I didn't have any funding at that point and started using my credit cards to get every chair and table that I needed, every fixture that I needed and then realized I can't sustain this. And so that's when I first looked into getting a loan from the Community Fund. They listened to my story and what I was trying to do in the community, and they said, "We can help you."

Literally, hundreds of entrepreneurs in Southern Colorado have been able to start or expand their businesses thanks to the unique partnership between the bank and the Community Fund. What's so unique is that First Southwest Bank started the nonprofit organization when the bank was designated as a Community Development Financial Institution by the United States Treasury in 2015, one of only two such institutions in Colorado. The designation allows the bank to use both private and public dollars to provide access to credit and financial services to underserved communities like those in Rural Southwest Colorado.

our whole focus is inclusive and equitable access to capital. So we support small businesses, startups, and entrepreneurs across Rural Colorado, focusing on the Southern and Southwestern Counties. We are a non-traditional lender. We work alongside the bank, but the First Southwest Community Fund is a nonprofit. So there's a lot of additional resources we can help folks access.

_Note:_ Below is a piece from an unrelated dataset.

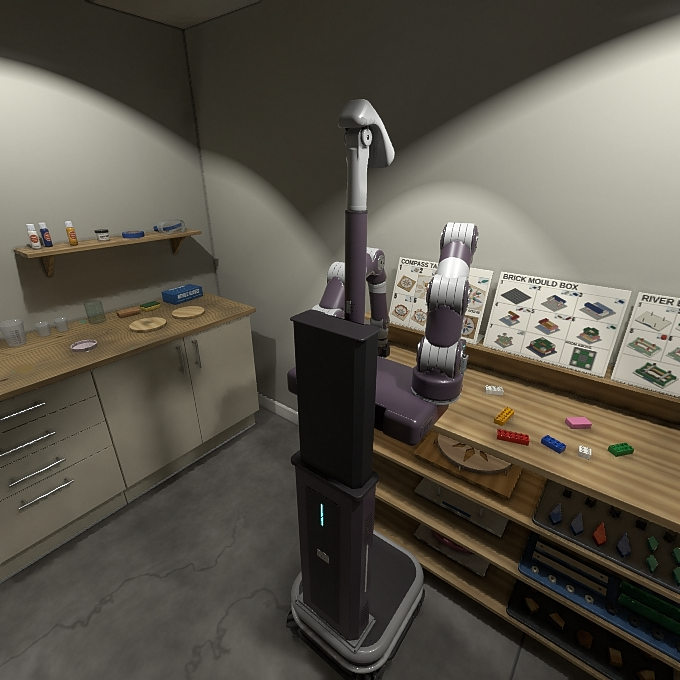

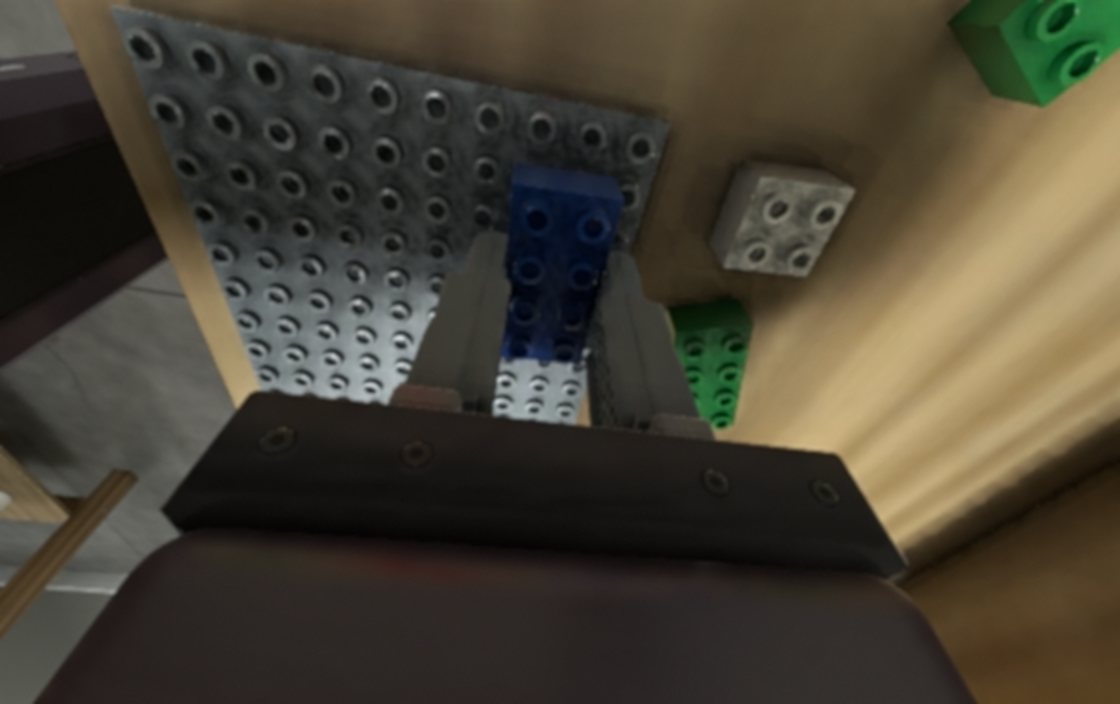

First Southwest Bank originally established the Community Fund to accept a $5 million grant from the US Department of Agriculture. Since then the fund's assets have grown to $15 million, money that has been used to provide low-interest loans, grants, and technical assistance to hundreds of businesses from the San Louis Valley to the Four Corners. It manages nearly a dozen grant and revolving loan programs for business owners and entrepreneurs who otherwise would not be able to obtain a conventional loan.

The Community Fund only does loans up to 250,000. We can often catalyze funding needs that are up to a million, 1.5 million. So we act basically as risk mitigating capital a lot of the time, which enable some of these community assets or businesses that wouldn't otherwise be able to get funding from a traditional lender, be able to get access.

During the pandemic, the fund established the Innovate Onwards Fund to provide businesses with low interest loans for working capital to rehire staff, upgrade equipment or purchase inventory. Another program, the Creative Arts Fund, provides low interest loans to artists and entrepreneurs to purchase materials, establish a gallery or even an online presence.

The loans range up to about 15,000. The interest rate is very low, it's 2.5%. The loan terms go up to 10 years. And while that sounds like a lot of numbers, what that means is artists and creative businesses can take out a really affordable loan that sometimes they're only paying 90 to 100 bucks a month on, but it enables them to do things like purchase a big piece of equipment that has maybe a $10,000 investment that they wouldn't be able to do right off the bat. But by having that loan and those low monthly payments, they can use it to improve their business, but not have that big hit right at the beginning.

Jahrling's Zu Gallery at the Northeast Corner of Main Street and Chestnut features a rotating exhibit of 12 artists all from Montezuma County. Rather than facing closure and high credit card debt after three months, Jahrling now enjoys a thriving business.

It's been a lot of fun. We have a meeting space and we've had classes in there and those have been selling out every time we have one. We just had an artist reception and that was well attended and the artists sold a lot of work. So I feel like I'm doing everything right because everything seems to be falling into place.